As battery innovation increases, the mix of battery chemistries used in new technology will continue to evolve. These five graphs describe how demand is shifting, why mineral demand will reduce after it peaks, and how to close the battery loop.
Key points:
- As battery demand grows, energy density should continue rising, with more energy stored in fewer kilograms.
- However, chemistry change, density improvement and recycling could lead to a reduction in mineral demand by 2030.
- Up to 95 per cent of the components found in lithium-ion batteries can either be recovered or used in new batteries.
Battery sales surpassed 1 TWh in 2023 and are projected to reach 12 TWh by 2050. But with this heightened demand comes an increased need for the minerals used in battery components.
This poses numerous challenges, including: supply chain vulnerability; environmental concerns including water pollution, deforestation, land degradation, and resource depletion; and ethical concerns around labour practices in countries such as the Democratic Republic of Congo, where 90 per cent of the world’s cobalt is produced.
Despite the surge in battery demand, a report by the Rocky Mountain Institute estimates that efficiency, innovation and circularity could lead mined mineral demand to culminate within a decade, potentially eliminating the need for new mineral extraction by 2050 – facilitating a shift from a linear extraction model to a circular economy.
Solutions to the battery mineral challenge
Looking at the energy transition as a materials transition, demand will reduce for some materials and scale up for others as technology and efficiencies improve.
Demand and innovation is shifting battery mineral demand
Three of these solutions have already significantly reduced battery mineral demand. With battery sales spanning new applications and sectors and ongoing innovation, the chemistry will continue to evolve.
As battery innovation continues and sales scale to new applications and sectors, the mix of battery chemistries used in new technology will change.
Given that different chemistries use varying amounts of minerals, altering the chemistry mix will impact mineral demand. For example, switching to lithium iron phosphate (LFP) eliminates the need for nickel and cobalt, replacing these minerals with iron and phosphorus.
Within the next 10 years, new chemistries are expected to be developed, which will further change battery mineral demand. Different chemistries are also being tailored for specific costs and use cases; for example, lower-cost electric cars favour cheaper LFP batteries, with technology and cost improvements doubling its projected share in commercial vehicle batteries from around 40 per cent to around 80 per cent. As a result, nickel demand reduced by 25-35 per cent.
Innovation is also leading to an increase in battery energy density, fuelled by increased sales. When cumulative battery demand doubles, the average energy density of lithium-ion battery (LIB) cells (kWh/kg) has increased by around six per cent. Therefore, as battery demand grows, energy density should continue rising, with more energy stored in fewer kilograms.
Battery recycling is another area that has experienced continued growth. In 2019, the global LIB recycling rate was 59 per cent. But only 10 per cent of LIB waste in Australia was recycled in 2021.
But given LIB batteries are mineral-rich, up to 95 per cent of their components can either be recovered or used in new batteries.
Currently, most battery recycling uses pyrometallurgical processes (high-temperature recovery). Newer hydrometallurgical processes, which use chemical solutions, are more economically viable and growing in prominence.
Mineral demand will reduce after it peaks
A combination of the three current trends – chemistry change, density improvement and recycling – could lead to a reduction in mineral demand by 2030, including lithium, nickel and cobalt.
Peaks in net demand are expected to occur for lithium in 2038, nickel in 2034 and cobalt in 2028 – within a single battery lifetime.
After demand for battery minerals peaks, net mineral demand will begin to reduce as recycled materials eclipse gross battery mineral demand, although this may take some time to materialise.

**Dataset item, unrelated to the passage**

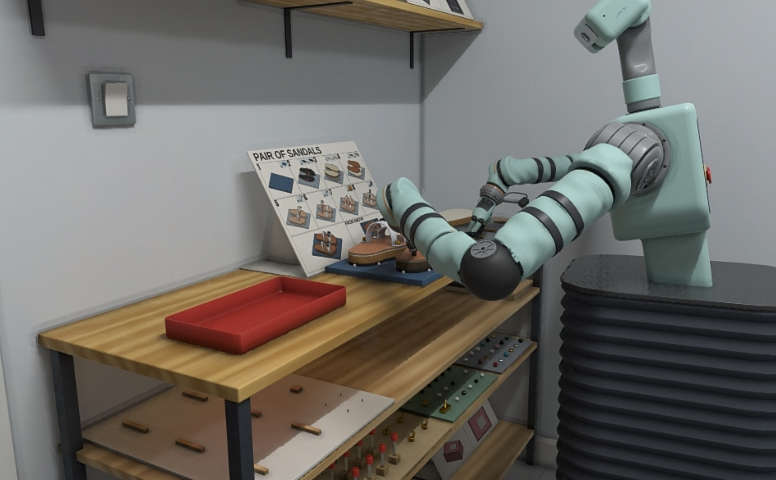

But the sooner more solutions are deployed, the faster mineral demand will peak yet at a lower level.
Yet once annual battery demand reaches its maximum, recycling system losses can be counterbalanced by reduced battery mineral demand due to efficiency improvements.

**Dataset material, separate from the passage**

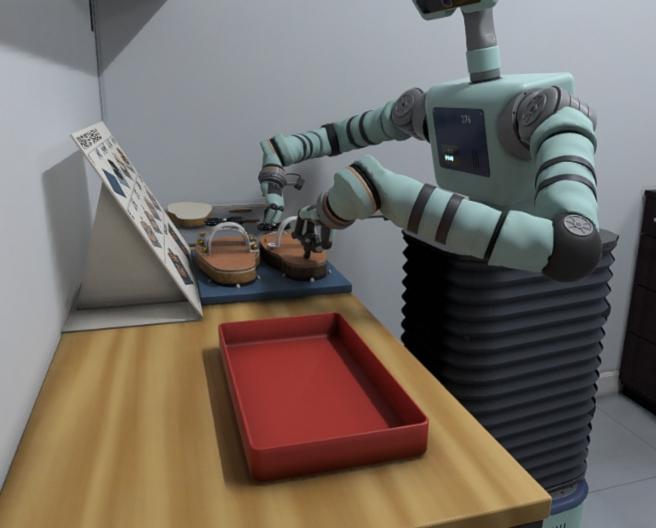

A race to close the battery loop
Should acceleration of these trends continue, most mineral demand can be met with recycled end-of-life battery materials by mid-2040.

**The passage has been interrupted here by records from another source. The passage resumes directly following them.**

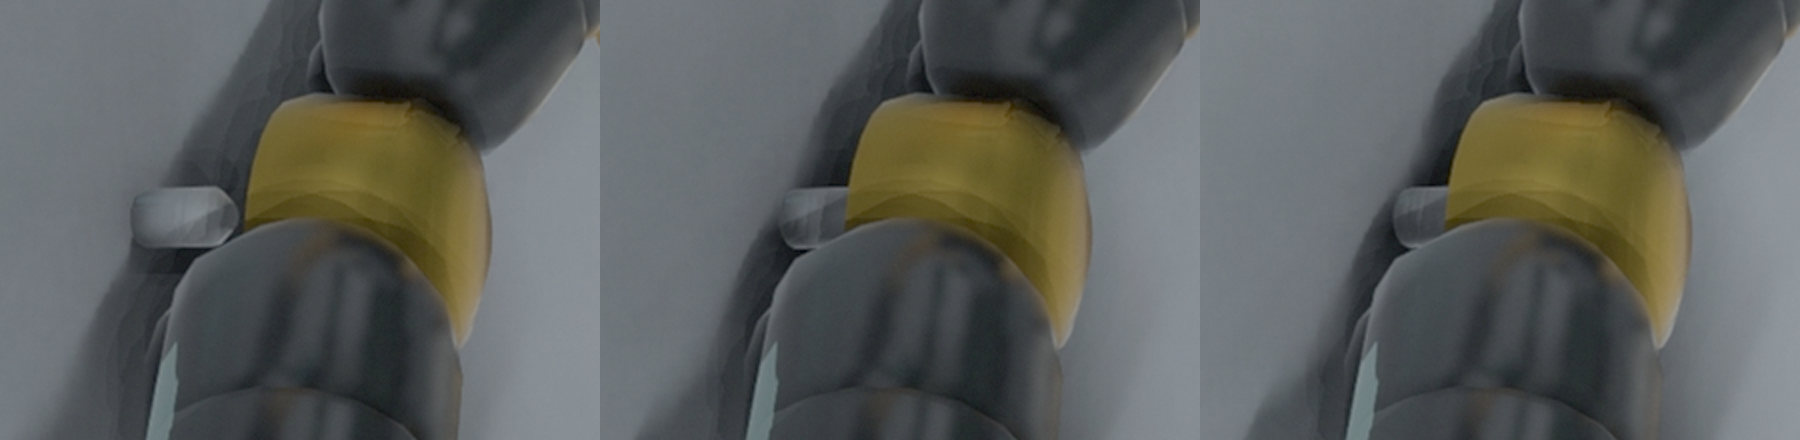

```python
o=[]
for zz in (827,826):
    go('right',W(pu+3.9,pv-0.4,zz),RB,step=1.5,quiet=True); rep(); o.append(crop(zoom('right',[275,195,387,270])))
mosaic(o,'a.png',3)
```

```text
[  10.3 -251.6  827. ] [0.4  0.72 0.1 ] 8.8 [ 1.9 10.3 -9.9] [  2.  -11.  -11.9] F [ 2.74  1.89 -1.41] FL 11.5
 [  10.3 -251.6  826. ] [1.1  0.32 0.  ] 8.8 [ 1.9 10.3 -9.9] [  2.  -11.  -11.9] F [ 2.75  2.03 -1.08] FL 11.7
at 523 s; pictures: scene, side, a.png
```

A global shift from raw mineral mining to battery recycling, major battery demand areas will attract recycling innovation and capacity, eventually becoming supply hubs.
Should a circular battery system be achieved, energy independence may not be far off.
Most (80 per cent) of countries are net oil importers, with this importation need to power daily operations posing an ongoing economic risk.
A circular technology system where materials are recycled domestically also reduces replacement risks.
Some countries have come to recognise battery recycling as a tool to provide energy security, including China – which is also on track to reach zero mineral mining demand by 2042.
As the race continues, investing in efficiency innovation and comprehensive recycling systems will be crucial to achieving a sustainable and independent energy future.